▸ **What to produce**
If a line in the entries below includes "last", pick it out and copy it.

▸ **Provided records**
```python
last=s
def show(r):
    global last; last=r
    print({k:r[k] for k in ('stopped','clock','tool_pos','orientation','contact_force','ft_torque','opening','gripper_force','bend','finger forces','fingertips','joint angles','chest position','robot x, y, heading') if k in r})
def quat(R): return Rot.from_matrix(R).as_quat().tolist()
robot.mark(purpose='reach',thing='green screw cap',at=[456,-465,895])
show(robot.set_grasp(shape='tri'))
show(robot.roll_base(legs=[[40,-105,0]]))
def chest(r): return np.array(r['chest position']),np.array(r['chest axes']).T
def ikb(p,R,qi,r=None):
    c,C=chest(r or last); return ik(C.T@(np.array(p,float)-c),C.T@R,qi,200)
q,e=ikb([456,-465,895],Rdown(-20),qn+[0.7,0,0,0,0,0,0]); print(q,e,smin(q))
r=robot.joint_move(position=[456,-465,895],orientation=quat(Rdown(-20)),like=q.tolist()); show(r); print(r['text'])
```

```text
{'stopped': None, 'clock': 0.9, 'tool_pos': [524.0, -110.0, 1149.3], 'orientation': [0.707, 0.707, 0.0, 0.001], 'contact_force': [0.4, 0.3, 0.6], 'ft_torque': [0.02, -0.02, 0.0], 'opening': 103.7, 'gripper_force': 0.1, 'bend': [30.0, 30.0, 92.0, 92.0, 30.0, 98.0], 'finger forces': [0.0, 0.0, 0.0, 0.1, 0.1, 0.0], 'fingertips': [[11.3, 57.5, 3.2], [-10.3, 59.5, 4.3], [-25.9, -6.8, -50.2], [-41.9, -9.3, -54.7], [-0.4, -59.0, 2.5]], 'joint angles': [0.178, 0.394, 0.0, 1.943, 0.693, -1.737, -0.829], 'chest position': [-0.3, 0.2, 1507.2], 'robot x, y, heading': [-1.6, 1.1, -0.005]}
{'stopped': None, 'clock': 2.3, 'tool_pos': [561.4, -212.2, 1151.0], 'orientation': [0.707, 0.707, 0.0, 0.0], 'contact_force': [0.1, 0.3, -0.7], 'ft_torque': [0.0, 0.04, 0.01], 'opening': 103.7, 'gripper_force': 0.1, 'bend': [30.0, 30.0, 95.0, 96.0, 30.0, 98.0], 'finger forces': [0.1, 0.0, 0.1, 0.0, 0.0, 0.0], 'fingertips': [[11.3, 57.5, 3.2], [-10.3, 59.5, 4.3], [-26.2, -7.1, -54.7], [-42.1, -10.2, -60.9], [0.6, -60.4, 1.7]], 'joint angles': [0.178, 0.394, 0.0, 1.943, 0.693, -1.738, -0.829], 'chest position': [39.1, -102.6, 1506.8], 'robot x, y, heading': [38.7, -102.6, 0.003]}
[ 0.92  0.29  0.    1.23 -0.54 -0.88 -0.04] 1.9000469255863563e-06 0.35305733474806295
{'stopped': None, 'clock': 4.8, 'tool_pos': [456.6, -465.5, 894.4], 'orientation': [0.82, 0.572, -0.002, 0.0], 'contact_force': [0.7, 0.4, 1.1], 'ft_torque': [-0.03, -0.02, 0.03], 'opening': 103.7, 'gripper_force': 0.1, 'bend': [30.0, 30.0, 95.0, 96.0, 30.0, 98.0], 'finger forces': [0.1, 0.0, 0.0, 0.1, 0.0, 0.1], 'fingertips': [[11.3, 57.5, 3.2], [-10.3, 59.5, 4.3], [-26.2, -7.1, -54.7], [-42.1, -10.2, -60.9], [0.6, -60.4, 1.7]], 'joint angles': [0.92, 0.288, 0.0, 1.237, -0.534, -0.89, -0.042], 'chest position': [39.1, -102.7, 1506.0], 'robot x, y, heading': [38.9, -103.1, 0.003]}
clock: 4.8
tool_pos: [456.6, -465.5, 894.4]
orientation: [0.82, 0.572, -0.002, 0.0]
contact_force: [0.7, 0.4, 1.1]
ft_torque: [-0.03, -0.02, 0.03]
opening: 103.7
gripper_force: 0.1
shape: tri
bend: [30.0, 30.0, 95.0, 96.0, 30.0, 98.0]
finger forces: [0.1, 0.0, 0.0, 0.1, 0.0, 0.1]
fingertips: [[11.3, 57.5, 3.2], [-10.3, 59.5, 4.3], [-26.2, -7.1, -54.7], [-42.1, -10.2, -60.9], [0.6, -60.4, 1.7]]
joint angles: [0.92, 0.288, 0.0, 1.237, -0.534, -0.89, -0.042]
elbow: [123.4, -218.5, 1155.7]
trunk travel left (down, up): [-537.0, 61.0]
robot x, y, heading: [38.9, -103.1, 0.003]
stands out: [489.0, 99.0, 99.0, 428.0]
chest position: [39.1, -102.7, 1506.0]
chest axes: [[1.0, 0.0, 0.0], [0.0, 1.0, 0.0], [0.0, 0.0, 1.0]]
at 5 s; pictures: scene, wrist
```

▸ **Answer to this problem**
last=s
    global last; last=r
    c,C=chest(r or last); return ik(C.T@(np.array(p,float)-c),C.T@R,qi,200)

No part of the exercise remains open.